VW-Konzern erneuert sich personell

Wenn in den letzten Jahren moderne Antriebstechnik oder ein wichtiges Fahrzeug wie ein neuer VW Golf vorgestellt wurde, konnte man sicher sein, dass Ulrich Hackenberg dabei war. Der Entwicklungsvorstand von VW und zuletzt Audi war immer tipptopp informiert und konnte Journalisten nicht nur die großen Linien erklären, sondern auch noch die letzte Schraube. Mit dem Dieselskandal jedoch kam das Aus für den Techniker. Bald nach den ersten Verlautbarungen zur Abgasaffäre beurlaubt, verlässt Hackenberg nun den Audi-Vorstand.

Der Meister der Baukästen
,Vor allem das System der modularen Baukästen ist untrennbar mit dem Namen von Ulrich Hackenberg verbunden. Bereits Anfang der 90er-Jahre hatte er bei Audi die Idee dazu. Heute profitiert der ganze Konzern davon", rühmt ihn Konzernchef Matthias Müller. Auch Audi-Chef Rupert Stadler hebt Hackenbergs Fachkompetenz hervor. Gerade die könnte ihm nun zum Verhängnis geworden sein. Denn wenn einer bis zur letzten Schraube über alle Autos Bescheid weiß, erscheint es wenig glaubhaft, dass er gerade von den Schummeleien bei den Dieseln nichts wusste. Nach Abschluss der renommierten RWTH Aachen war der Maschinenbauer zuerst an der Universität tätig, bevor er 1985 zu Audi ging. Nach mehrmaligem Hin- und Herwechseln zwischen Audi und VW war er seit Juli 2013 Audi-Entwicklungsvorstand.

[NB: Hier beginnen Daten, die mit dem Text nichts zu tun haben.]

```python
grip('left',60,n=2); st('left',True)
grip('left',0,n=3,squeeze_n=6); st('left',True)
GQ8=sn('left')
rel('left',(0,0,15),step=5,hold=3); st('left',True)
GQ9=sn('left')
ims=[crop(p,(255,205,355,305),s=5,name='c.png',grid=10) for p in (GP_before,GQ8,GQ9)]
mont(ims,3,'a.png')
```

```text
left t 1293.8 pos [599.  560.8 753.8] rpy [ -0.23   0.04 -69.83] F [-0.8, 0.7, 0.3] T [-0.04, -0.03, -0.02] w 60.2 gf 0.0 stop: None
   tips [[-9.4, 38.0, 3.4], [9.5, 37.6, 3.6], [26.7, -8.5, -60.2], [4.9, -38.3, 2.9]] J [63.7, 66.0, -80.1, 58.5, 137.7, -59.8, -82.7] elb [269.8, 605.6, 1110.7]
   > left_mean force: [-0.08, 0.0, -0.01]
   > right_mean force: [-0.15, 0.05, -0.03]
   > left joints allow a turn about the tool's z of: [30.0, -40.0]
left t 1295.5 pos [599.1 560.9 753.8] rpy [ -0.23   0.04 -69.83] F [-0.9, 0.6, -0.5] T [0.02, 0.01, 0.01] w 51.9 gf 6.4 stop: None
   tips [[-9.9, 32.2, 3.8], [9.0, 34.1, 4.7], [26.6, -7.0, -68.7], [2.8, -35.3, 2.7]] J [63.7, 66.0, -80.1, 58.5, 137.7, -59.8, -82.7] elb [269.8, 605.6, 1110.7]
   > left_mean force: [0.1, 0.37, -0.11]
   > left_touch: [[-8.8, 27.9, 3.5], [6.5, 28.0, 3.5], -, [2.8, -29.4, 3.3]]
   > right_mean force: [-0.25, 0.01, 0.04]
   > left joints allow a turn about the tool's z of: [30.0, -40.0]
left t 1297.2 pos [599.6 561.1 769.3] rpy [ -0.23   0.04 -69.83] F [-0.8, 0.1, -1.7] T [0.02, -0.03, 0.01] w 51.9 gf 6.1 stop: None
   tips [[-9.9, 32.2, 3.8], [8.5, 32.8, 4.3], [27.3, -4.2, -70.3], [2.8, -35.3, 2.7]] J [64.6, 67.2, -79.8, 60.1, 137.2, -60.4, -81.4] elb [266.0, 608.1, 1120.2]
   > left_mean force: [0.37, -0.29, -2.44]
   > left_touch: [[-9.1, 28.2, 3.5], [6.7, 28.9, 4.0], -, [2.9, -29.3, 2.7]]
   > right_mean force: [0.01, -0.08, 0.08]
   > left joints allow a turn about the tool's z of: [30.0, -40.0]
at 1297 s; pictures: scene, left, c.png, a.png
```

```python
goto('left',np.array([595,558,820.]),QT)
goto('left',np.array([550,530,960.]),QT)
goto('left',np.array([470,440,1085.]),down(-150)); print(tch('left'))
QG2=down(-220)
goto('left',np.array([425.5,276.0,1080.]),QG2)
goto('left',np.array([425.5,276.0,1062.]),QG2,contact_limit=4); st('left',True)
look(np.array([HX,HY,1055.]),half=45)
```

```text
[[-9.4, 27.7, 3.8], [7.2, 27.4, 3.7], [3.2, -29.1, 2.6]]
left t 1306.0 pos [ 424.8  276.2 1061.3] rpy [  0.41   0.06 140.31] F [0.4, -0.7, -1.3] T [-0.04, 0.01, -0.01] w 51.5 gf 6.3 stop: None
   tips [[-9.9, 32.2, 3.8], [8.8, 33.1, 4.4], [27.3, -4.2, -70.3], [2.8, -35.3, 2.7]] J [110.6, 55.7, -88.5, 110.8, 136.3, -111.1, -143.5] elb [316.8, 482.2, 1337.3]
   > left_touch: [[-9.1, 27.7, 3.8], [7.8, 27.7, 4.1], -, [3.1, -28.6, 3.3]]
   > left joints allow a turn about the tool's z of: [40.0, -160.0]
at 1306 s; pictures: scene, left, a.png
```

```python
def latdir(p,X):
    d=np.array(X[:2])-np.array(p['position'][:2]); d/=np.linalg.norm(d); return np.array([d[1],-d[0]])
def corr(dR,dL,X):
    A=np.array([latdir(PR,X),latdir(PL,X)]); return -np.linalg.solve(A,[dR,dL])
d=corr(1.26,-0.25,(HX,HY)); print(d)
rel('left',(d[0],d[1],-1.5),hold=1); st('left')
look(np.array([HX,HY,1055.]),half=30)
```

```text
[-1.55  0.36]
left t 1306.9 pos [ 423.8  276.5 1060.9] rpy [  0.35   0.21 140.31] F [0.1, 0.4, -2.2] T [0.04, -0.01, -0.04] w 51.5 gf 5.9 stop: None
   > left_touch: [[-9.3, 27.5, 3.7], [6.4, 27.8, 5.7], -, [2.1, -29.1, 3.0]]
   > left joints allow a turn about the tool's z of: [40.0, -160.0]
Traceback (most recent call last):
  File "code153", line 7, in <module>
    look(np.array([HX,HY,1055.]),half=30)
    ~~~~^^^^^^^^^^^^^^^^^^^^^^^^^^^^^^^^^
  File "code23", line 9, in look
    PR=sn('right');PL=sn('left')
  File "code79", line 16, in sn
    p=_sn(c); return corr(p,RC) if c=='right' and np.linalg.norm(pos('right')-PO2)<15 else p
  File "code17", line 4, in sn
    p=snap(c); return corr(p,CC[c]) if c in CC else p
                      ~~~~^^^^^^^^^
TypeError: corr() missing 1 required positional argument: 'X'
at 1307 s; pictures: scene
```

Leiter der Aggregateentwicklung als Nachfolger
Nachfolger Hackenbergs als Audi-Entwicklungschef wird ab 2016 Stefan Knirsch. Der 49-jährige Ingenieur kam 1990 als Motorenkonstrukteur zu Audi, war dann ab 2007 im After-Sales-Bereich und Unternehmensqualität bei Porsche tätig. Zwischenzeitlich Geschäftsführer bei einem Zulieferer aus dem Rheinmetall-Konzern, kehrte er 2013 zu Audi zurück und übernahm die Aggregateentwicklung.

Nachfolger für Blume benannt
Auch bei Porsche gibt es eine neue Personalentscheidung zu vermelden: Neuer Produktionsvorstand wird Albrecht Reimold. Der 54-Jährige folgt ab Februar 2016 auf Oliver Blume, der seit Oktober Porsche-Chef ist. Reimold leitete bisher das VW-Werk in Bratislava, wo neben den Kleinstwagen VW Up, Skoda Citigo und Seat Mii auch der VW Touareg und die Karosserie des Porsche Cayenne gefertigt werden.